For my first few years with Scholastic — and this became a regular joke with my pals Holly Kowitt and Craig Walker — whenever I’d see him in the elevator he’d turn to me and say, “Hello, Jim. Writing lots of copy?”
I always assured him that I was.
Reams of it.
Out the wazoo.
So I got to know the man in that peculiar fashion. Not as the decision-maker at the head of the table. I wasn’t privy to that side of his business acumen. I only met the gentle, halting, vaguely ill-at-ease man who walked the halls like an avuncular school principal. He knew everyone’s name and, mnemonically, I believe, remembered what we did.
In my case, I imagine that his interior Rolodex read: Jimmy Preller, writes copy.
I remember overseeing a poster that showed a map of the world. It was another project for the Text Division. There was some copy in a sidebar and the poster was used as a promotional giveaway for a new Social Studies textbook. Unfortunately there was a typo in it and Dick was the one — of all people! — who found it. Turns out we spelled hungry wrong. The country. Ugh. (It’s Hungary, grrrr.) So that sucked.
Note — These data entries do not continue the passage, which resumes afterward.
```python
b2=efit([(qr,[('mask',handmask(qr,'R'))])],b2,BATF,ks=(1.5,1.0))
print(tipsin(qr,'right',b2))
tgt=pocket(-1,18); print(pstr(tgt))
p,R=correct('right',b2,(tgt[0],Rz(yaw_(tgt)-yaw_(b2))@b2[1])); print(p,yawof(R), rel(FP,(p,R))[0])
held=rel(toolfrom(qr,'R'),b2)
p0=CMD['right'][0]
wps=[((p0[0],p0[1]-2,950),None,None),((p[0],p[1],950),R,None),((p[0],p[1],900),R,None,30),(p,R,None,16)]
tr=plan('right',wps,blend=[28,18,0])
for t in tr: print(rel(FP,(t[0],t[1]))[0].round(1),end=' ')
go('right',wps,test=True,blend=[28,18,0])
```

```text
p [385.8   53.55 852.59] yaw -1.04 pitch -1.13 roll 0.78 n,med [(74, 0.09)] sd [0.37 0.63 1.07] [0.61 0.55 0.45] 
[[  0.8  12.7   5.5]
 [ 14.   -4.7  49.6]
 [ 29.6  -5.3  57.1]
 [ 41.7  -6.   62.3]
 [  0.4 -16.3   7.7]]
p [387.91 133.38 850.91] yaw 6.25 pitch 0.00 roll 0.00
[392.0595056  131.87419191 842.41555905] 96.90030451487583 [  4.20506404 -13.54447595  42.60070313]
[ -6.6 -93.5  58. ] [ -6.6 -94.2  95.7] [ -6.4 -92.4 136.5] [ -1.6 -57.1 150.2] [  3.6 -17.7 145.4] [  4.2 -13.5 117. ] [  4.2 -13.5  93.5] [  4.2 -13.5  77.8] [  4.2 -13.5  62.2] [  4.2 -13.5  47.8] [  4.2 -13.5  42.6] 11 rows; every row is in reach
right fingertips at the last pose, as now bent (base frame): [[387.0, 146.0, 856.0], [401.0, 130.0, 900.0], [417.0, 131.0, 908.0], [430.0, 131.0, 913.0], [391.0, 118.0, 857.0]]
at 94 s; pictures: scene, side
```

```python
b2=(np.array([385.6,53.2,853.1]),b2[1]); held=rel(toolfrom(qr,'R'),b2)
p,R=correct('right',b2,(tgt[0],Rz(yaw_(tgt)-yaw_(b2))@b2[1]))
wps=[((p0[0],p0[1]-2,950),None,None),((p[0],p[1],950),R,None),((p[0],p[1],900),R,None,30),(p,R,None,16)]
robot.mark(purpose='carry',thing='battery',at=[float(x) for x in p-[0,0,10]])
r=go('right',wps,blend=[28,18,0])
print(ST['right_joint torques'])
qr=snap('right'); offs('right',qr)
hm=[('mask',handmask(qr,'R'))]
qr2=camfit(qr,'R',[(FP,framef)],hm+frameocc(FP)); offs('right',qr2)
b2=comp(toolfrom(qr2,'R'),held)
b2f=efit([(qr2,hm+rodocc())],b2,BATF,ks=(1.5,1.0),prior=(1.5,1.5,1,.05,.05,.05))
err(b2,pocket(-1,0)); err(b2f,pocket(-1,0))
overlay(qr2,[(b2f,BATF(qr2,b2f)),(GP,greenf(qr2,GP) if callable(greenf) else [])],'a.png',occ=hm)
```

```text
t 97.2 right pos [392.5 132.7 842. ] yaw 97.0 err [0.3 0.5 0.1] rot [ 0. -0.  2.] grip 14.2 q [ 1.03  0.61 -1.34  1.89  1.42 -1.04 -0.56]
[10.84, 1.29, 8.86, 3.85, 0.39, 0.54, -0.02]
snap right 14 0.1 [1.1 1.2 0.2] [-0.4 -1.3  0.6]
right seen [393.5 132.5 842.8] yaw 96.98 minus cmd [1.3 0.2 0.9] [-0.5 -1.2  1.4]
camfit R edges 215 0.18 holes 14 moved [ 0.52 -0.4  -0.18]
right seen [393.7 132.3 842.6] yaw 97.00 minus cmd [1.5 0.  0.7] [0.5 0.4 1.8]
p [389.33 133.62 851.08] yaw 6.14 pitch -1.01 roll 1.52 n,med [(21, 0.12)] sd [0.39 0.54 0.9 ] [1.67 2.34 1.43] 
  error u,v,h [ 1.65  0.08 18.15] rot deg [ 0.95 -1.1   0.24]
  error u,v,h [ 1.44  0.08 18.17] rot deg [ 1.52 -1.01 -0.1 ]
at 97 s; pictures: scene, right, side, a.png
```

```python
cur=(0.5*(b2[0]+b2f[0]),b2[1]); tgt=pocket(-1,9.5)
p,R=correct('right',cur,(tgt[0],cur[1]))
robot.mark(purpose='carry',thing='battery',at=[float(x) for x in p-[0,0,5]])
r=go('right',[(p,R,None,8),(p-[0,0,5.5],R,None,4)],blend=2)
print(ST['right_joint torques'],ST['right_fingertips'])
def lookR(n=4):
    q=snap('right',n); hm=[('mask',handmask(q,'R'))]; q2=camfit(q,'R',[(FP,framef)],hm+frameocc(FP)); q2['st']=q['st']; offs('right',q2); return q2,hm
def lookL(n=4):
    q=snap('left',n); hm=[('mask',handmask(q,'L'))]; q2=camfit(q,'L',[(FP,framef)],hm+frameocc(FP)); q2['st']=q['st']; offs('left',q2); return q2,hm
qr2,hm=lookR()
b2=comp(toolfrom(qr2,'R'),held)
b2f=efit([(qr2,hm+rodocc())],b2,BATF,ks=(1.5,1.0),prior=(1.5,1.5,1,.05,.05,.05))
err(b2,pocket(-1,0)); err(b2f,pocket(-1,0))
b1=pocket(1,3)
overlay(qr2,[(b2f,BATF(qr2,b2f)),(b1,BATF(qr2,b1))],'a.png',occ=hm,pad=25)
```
Dick wasn’t mean about it, he never raised his voice, but I felt bad and he wanted me to feel bad, too. I still do feel embarrassed by it, that dopey mistake.
I let the old man down.
Not long before I arrived at Scholastic, in 1985, there had been a tough profile on Dick in The New York Times Business Section. Scholastic struggled in the early 80s. There were missteps and miscalculations and significant losses. The company went all-in on computing a little too soon, and ineffectually. The Times article, as I recall, brutally summed it up as: He took over his father’s company and flushed it down the drain.
It was rough stuff.
I think about how that article must have devastated him. A knife to the heart. Public humiliation from the old Gray Lady, the voice of record, The New York Times. And what did Dick Robinson do? He quietly persevered. He made some great hires. He brought in Dick Krinsley, who in turn hired Barbara Marcus (my first boss), and Jean Feiwel, a dynamic combination, to take over Book Group. He leaned more heavily on Ed Monagle and Dick Spaulding. I’m sure there were other people that I’ve failed to mention who played instrumental roles. Together, that small, tight, smart group helped turn the company’s fortunes around.
Dick Robinson, justly protective of his family’s legacy, built a business that would have made any father proud.
He did good.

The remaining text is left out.